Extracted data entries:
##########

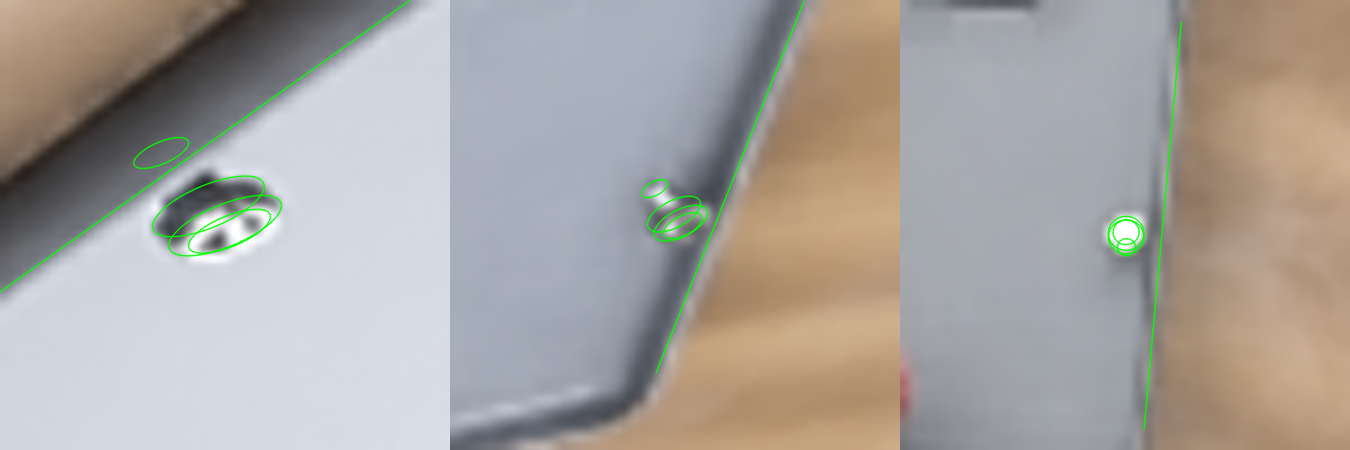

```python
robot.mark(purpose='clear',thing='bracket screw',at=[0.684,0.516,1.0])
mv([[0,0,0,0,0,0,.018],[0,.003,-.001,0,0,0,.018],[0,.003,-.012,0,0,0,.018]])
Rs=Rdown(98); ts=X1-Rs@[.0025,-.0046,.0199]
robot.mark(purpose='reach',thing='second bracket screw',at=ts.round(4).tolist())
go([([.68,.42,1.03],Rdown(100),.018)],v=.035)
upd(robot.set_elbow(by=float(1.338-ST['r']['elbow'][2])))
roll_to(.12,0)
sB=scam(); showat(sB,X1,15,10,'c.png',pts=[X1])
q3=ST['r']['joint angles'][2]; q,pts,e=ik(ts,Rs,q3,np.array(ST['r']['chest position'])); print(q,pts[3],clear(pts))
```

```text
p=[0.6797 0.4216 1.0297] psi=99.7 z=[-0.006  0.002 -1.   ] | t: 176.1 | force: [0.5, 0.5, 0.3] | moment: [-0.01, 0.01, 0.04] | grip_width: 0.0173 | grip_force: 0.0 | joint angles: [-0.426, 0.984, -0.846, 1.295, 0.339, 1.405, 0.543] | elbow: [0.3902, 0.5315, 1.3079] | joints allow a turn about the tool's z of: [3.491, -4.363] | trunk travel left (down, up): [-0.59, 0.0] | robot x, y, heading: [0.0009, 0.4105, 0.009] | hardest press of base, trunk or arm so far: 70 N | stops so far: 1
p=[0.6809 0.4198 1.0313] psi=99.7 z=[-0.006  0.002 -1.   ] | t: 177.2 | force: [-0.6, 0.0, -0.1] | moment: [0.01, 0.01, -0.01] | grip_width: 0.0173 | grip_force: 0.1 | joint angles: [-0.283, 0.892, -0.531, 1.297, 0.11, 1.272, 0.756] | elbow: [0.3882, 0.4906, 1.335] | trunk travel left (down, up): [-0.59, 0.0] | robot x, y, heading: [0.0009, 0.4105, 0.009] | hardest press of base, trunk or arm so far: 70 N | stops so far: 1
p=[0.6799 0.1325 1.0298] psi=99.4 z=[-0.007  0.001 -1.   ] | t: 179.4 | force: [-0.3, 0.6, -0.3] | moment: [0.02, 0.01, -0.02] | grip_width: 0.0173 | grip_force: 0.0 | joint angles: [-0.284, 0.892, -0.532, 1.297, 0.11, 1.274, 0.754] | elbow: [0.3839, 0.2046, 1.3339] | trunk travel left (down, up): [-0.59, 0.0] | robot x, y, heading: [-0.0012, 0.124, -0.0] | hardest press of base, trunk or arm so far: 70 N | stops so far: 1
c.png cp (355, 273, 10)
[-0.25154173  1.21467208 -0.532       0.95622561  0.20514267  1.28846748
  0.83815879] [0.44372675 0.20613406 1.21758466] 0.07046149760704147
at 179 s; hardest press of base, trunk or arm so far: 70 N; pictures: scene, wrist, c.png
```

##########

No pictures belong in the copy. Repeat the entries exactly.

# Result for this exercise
```python
robot.mark(purpose='clear',thing='bracket screw',at=[0.684,0.516,1.0])
mv([[0,0,0,0,0,0,.018],[0,.003,-.001,0,0,0,.018],[0,.003,-.012,0,0,0,.018]])
Rs=Rdown(98); ts=X1-Rs@[.0025,-.0046,.0199]
robot.mark(purpose='reach',thing='second bracket screw',at=ts.round(4).tolist())
go([([.68,.42,1.03],Rdown(100),.018)],v=.035)
upd(robot.set_elbow(by=float(1.338-ST['r']['elbow'][2])))
roll_to(.12,0)
sB=scam(); showat(sB,X1,15,10,'c.png',pts=[X1])
q3=ST['r']['joint angles'][2]; q,pts,e=ik(ts,Rs,q3,np.array(ST['r']['chest position'])); print(q,pts[3],clear(pts))
```

```text
p=[0.6797 0.4216 1.0297] psi=99.7 z=[-0.006  0.002 -1.   ] | t: 176.1 | force: [0.5, 0.5, 0.3] | moment: [-0.01, 0.01, 0.04] | grip_width: 0.0173 | grip_force: 0.0 | joint angles: [-0.426, 0.984, -0.846, 1.295, 0.339, 1.405, 0.543] | elbow: [0.3902, 0.5315, 1.3079] | joints allow a turn about the tool's z of: [3.491, -4.363] | trunk travel left (down, up): [-0.59, 0.0] | robot x, y, heading: [0.0009, 0.4105, 0.009] | hardest press of base, trunk or arm so far: 70 N | stops so far: 1
p=[0.6809 0.4198 1.0313] psi=99.7 z=[-0.006  0.002 -1.   ] | t: 177.2 | force: [-0.6, 0.0, -0.1] | moment: [0.01, 0.01, -0.01] | grip_width: 0.0173 | grip_force: 0.1 | joint angles: [-0.283, 0.892, -0.531, 1.297, 0.11, 1.272, 0.756] | elbow: [0.3882, 0.4906, 1.335] | trunk travel left (down, up): [-0.59, 0.0] | robot x, y, heading: [0.0009, 0.4105, 0.009] | hardest press of base, trunk or arm so far: 70 N | stops so far: 1
p=[0.6799 0.1325 1.0298] psi=99.4 z=[-0.007  0.001 -1.   ] | t: 179.4 | force: [-0.3, 0.6, -0.3] | moment: [0.02, 0.01, -0.02] | grip_width: 0.0173 | grip_force: 0.0 | joint angles: [-0.284, 0.892, -0.532, 1.297, 0.11, 1.274, 0.754] | elbow: [0.3839, 0.2046, 1.3339] | trunk travel left (down, up): [-0.59, 0.0] | robot x, y, heading: [-0.0012, 0.124, -0.0] | hardest press of base, trunk or arm so far: 70 N | stops so far: 1
c.png cp (355, 273, 10)
[-0.25154173  1.21467208 -0.532       0.95622561  0.20514267  1.28846748
  0.83815879] [0.44372675 0.20613406 1.21758466] 0.07046149760704147
at 179 s; hardest press of base, trunk or arm so far: 70 N; pictures: scene, wrist, c.png
```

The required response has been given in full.